On 07/04/2012 09:07 AM, Laxman Dewangan wrote:
> Tegra30 based platform "cardhu" have the power management
> IC TPS65911 for the regulator.
> Adding DT entry for this device.
> 
> Signed-off-by: Laxman Dewangan <ldewangan@...dia.com>

I recall there were some differences between Cardhu A02 and A04. Does
this patch apply equally to both?

Please have a look at the recent threads re: various Tegra20 boards'
regulator .dts files, and see the results at:

git://nv-tegra.nvidia.com/user/swarren/linux-2.6 linux-next_common

Most of these comments are driven by comments made in the review of
those patches.

In the patch description, can you please specify where you got all the
values from, and any discrepancies.

> diff --git a/arch/arm/boot/dts/tegra30-cardhu.dts b/arch/arm/boot/dts/tegra30-cardhu.dts

> +				vdd1_reg: regulator@0 {
> +					reg = <0>;
> +					regulator-compatible = "vdd1";
> +					regulator-name = "vdd_1v2_gen";

It'd be good to list all the signals that these regulators drive
directly; the schematics "rename" the signals quite a lot.

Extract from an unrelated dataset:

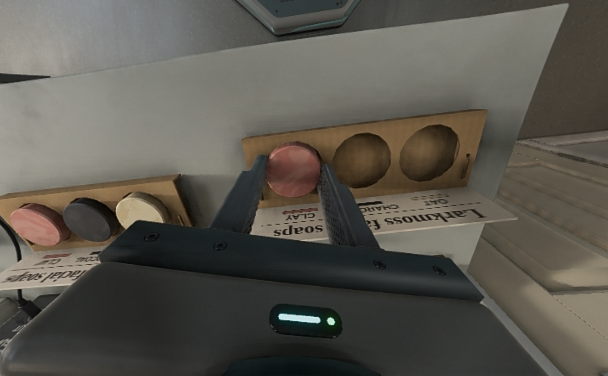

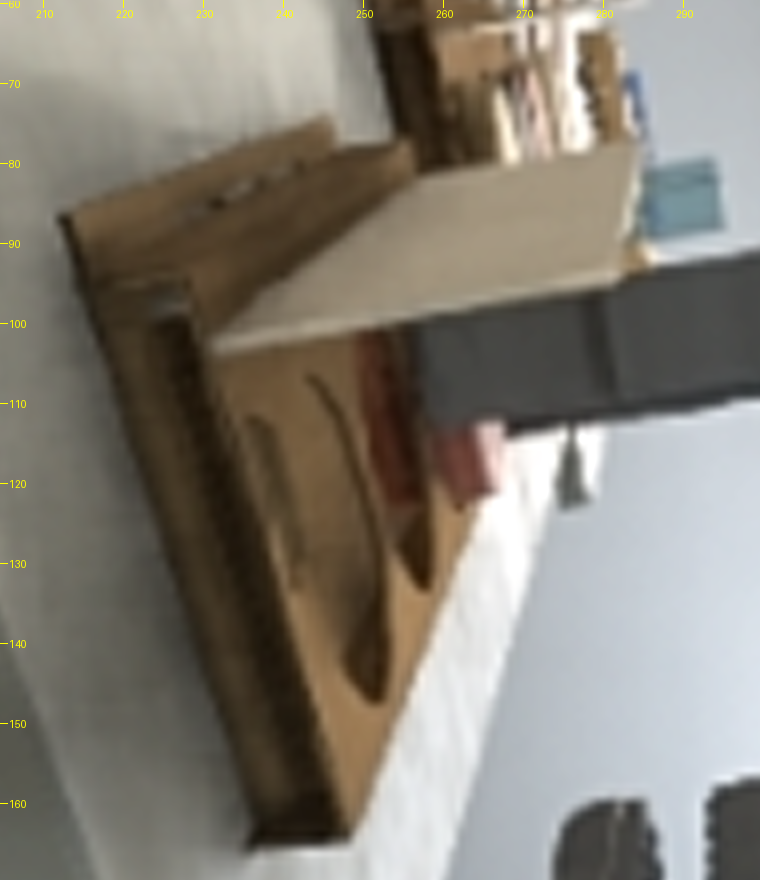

> +					regulator-min-microvolt = < 600000>;
> +					regulator-max-microvolt = <1500000>;

Similarly, the contraints should list the exact voltage that's required
of the regulators, not a range. Right now, there is no DVFS in the
mainline kernel, so even for rails where DVFS could be used in the
future, we should specify the single voltage we want these rails to run
at without DVFS for now.

> +					regulator-always-on;
> +					regulator-boot-on;

These properties aren't in the same order in all the nodes. It'd be nice
to have them ordered the same way everywhere.

I'm not sure if it really makes sense to specify regulator-boot-on,
since there's no way to know what SW has run before the kernel which
might have turned off the regulator; regulator-always-on seems to cover
all necessary use-cases.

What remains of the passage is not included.